Что всё ещё может быть. Как раньше.
Провожаю доктора и возвращаюсь. Алиса уснула. Врач предупредила мне, что поставила ей мягкое успокоительное. Сажусь на краешек кровати и беру Лисёныша за руку. Подношу мягкую, тёплую ладошку к лицу.
Боже, только сейчас понял, как соскучился по её запаху. По её родным мягким пальчикам. По прикосновениям, по объятиям, по поцелуям. Боюсь, что могу разбудить, но уже не в состоянии себя сдерживать. Осторожно и очень бережно начинаю целовать каждый пальчик.

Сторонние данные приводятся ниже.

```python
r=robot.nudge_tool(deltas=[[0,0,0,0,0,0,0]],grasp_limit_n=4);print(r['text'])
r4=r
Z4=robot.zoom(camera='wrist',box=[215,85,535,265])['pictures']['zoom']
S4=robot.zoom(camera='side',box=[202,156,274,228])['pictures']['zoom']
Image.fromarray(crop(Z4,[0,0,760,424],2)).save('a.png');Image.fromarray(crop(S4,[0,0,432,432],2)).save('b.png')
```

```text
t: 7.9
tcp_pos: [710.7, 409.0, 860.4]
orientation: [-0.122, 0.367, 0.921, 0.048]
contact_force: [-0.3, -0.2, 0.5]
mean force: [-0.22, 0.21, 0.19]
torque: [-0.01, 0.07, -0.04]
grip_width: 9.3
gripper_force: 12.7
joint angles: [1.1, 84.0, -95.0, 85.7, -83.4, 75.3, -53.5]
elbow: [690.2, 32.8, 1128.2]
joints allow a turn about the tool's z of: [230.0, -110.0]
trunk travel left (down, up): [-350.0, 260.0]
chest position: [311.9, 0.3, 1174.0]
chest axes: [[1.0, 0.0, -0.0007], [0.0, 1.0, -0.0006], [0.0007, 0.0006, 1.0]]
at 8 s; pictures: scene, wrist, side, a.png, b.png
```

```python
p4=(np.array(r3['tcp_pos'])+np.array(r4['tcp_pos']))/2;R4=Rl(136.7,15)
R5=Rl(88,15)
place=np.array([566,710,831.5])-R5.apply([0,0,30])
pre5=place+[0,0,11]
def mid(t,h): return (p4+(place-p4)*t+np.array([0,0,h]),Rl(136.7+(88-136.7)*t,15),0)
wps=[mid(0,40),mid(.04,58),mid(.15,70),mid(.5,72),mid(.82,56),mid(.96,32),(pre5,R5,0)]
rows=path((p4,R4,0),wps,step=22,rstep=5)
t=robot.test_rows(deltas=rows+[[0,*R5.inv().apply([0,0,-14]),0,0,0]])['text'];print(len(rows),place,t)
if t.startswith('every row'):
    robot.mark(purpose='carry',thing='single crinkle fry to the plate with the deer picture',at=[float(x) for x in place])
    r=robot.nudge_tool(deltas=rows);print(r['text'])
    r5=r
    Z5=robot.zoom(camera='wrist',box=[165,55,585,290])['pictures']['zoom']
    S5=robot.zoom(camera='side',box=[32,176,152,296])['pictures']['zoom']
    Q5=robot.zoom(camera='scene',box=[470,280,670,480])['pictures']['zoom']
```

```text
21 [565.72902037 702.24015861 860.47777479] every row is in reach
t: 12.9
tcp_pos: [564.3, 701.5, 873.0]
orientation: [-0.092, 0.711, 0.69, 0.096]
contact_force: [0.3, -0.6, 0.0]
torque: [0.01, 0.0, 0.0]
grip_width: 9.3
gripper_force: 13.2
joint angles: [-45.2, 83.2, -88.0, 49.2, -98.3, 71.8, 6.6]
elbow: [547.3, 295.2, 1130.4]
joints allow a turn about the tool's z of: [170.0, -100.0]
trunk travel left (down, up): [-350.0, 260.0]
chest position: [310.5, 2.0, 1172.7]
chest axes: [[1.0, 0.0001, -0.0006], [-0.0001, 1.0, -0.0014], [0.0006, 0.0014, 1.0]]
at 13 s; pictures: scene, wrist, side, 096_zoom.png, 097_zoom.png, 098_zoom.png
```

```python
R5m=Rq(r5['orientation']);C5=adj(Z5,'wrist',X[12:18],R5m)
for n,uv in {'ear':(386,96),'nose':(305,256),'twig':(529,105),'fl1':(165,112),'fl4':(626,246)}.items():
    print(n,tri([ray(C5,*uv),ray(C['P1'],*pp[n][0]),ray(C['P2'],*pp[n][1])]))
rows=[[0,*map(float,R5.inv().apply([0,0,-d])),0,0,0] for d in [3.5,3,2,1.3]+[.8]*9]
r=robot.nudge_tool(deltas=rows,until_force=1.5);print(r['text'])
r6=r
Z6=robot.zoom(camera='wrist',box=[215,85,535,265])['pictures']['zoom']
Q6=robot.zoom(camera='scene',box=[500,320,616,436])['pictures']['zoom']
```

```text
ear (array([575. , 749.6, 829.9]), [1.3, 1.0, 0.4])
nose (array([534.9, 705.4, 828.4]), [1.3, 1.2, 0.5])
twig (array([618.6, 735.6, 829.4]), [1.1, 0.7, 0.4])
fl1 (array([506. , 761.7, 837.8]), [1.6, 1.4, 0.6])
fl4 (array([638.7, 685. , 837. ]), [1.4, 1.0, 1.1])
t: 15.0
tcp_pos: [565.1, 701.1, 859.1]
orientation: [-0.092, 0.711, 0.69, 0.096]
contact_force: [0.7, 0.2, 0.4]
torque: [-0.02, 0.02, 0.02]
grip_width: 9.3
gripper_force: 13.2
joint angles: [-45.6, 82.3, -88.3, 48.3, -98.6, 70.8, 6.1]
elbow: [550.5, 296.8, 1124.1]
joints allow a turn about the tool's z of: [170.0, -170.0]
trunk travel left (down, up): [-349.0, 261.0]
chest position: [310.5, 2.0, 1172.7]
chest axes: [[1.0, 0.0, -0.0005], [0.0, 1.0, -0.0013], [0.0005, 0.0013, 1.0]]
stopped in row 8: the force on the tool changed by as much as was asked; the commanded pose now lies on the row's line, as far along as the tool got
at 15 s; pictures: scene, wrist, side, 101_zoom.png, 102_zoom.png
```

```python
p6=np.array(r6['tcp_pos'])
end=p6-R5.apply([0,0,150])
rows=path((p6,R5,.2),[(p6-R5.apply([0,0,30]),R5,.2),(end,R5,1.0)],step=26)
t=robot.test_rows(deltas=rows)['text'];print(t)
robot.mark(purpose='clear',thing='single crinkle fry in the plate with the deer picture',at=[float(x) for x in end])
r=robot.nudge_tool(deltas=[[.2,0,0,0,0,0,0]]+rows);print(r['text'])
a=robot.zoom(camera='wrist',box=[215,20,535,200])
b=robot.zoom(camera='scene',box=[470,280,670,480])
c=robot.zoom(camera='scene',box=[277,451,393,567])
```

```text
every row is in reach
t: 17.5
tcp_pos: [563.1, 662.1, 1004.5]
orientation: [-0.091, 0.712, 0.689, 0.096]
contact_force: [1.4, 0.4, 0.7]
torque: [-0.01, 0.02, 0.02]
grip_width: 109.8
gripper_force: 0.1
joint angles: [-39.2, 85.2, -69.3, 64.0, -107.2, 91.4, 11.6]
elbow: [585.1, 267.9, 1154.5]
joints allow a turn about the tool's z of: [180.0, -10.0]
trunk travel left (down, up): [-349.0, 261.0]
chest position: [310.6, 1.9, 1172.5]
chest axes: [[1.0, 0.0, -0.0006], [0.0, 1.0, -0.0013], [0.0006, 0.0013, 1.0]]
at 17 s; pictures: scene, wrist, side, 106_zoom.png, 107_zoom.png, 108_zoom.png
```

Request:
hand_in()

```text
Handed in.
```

— Прости, Лисёныш. Прости меня…
Шепчу. И плачу. Уже не могу держать это всё в себе. И пусть Алиса меня сейчас не слышит, но я должен это сказать.
Хотя бы самому себе.
Наклоняюсь, чтобы убрать волосы с её лица, как вдруг:
— Шурик, ты дома?! — ядовитый смех проникает под кожу. — А у меня для тебя прекрасная новость!
Глава 32. Алиса
После того, как Пушкин устроил драку, я была окончательно “сломана”. Едва мы с Денисом поднялись в квартиру, как я тут же разревелась. Друг повёл меня на кухню, налил воды и заставил выпить. Я, стуча зубами о стекло, опустошила стакан.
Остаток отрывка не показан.